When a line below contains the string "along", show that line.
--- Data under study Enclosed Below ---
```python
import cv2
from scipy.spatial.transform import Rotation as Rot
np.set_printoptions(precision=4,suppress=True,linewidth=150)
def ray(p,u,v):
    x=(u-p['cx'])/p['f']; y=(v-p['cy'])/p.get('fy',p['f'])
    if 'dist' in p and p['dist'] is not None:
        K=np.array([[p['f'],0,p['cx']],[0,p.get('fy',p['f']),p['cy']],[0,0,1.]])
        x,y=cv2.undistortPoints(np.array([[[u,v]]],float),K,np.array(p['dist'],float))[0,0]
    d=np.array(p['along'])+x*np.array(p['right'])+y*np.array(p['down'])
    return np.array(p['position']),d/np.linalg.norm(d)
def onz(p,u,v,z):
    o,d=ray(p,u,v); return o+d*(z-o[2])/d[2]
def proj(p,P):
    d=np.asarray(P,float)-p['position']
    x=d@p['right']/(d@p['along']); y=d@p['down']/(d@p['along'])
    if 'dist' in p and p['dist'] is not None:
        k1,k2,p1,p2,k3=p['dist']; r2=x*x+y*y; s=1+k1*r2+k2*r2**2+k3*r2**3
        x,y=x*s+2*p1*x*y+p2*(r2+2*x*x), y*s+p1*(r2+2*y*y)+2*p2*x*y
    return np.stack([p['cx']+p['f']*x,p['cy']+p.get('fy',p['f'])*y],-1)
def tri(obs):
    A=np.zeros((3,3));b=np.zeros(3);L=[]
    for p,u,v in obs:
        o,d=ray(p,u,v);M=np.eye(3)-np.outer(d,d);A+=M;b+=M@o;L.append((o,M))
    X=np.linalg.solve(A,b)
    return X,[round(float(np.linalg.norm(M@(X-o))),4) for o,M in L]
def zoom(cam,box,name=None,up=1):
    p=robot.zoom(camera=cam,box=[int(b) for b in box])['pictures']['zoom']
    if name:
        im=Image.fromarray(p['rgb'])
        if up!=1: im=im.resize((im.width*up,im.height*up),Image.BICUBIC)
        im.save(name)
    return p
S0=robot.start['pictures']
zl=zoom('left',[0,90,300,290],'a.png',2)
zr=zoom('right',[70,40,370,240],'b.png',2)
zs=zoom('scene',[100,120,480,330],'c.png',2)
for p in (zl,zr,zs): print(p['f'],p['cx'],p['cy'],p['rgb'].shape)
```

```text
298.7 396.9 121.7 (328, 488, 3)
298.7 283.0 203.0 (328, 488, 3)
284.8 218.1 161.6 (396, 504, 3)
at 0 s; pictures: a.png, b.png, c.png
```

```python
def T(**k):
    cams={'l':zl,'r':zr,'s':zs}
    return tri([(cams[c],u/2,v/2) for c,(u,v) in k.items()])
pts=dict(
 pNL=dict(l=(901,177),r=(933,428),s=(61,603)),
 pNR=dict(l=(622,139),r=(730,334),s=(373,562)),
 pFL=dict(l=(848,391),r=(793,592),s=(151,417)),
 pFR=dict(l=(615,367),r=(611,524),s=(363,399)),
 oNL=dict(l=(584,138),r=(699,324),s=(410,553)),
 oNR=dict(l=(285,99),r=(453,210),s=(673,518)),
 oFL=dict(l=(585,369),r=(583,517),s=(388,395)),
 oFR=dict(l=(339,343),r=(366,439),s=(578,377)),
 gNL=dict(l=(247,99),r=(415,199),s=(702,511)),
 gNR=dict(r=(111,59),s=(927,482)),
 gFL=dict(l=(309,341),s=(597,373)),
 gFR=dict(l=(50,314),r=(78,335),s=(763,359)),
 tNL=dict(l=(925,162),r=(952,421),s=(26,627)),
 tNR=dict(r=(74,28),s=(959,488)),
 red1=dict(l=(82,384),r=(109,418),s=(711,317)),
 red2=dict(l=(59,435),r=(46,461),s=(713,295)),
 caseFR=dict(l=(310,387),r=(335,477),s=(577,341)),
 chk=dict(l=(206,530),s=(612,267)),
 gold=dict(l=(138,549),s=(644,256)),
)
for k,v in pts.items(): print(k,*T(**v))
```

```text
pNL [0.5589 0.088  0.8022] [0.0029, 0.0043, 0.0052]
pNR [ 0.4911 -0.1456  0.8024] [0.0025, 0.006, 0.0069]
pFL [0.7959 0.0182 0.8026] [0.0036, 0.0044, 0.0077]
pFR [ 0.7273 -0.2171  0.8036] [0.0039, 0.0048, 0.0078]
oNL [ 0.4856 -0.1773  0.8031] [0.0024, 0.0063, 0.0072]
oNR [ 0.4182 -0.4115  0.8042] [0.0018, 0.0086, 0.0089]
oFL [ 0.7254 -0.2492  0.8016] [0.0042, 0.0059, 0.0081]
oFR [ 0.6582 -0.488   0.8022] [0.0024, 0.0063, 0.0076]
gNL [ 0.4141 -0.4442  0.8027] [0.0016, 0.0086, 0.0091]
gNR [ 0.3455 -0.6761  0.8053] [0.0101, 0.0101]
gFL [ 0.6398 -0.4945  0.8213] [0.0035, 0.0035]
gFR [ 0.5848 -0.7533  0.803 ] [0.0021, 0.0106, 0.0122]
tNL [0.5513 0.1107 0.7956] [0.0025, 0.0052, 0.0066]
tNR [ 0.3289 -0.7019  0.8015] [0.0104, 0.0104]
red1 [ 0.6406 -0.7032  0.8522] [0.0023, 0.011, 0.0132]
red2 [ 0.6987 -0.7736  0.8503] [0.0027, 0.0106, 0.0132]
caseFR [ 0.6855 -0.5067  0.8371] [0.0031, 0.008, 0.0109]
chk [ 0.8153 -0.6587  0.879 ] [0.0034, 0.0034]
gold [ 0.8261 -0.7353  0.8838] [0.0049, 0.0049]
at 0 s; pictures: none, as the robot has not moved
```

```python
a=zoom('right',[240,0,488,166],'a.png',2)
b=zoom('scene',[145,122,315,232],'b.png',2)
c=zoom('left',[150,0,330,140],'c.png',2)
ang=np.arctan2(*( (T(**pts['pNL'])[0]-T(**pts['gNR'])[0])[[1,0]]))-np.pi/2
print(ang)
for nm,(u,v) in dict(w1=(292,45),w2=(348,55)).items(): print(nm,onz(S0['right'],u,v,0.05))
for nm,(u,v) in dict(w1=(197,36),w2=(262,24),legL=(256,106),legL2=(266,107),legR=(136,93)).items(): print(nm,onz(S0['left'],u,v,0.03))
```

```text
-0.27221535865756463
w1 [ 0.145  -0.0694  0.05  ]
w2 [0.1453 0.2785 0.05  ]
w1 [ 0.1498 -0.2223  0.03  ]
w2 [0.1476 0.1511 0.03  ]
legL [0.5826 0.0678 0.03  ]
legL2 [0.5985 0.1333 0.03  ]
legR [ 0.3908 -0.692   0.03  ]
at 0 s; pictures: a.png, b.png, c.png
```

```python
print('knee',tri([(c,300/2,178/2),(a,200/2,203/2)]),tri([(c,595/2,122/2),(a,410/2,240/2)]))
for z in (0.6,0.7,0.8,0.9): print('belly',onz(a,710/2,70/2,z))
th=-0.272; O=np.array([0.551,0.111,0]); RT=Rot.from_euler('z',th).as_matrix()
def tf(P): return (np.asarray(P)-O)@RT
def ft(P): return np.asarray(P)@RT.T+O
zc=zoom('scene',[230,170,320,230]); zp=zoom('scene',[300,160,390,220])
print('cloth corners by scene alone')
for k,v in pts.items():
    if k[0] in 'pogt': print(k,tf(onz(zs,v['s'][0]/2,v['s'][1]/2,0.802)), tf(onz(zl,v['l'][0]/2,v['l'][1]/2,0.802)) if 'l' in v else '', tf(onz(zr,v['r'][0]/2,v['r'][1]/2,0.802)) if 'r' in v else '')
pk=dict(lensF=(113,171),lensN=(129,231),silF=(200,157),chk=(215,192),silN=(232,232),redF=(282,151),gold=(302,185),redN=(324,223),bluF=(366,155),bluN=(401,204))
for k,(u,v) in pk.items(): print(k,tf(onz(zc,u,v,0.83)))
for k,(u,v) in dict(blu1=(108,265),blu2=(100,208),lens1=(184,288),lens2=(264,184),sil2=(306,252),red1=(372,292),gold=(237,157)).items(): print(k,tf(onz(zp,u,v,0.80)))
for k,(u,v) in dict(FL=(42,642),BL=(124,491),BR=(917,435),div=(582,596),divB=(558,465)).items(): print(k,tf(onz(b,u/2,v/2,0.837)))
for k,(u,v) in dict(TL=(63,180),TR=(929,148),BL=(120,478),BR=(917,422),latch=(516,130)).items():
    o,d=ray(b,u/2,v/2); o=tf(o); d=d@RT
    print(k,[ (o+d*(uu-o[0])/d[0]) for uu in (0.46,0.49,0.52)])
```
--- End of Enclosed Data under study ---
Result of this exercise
    d=np.array(p['along'])+x*np.array(p['right'])+y*np.array(p['down'])
    x=d@p['right']/(d@p['along']); y=d@p['down']/(d@p['along'])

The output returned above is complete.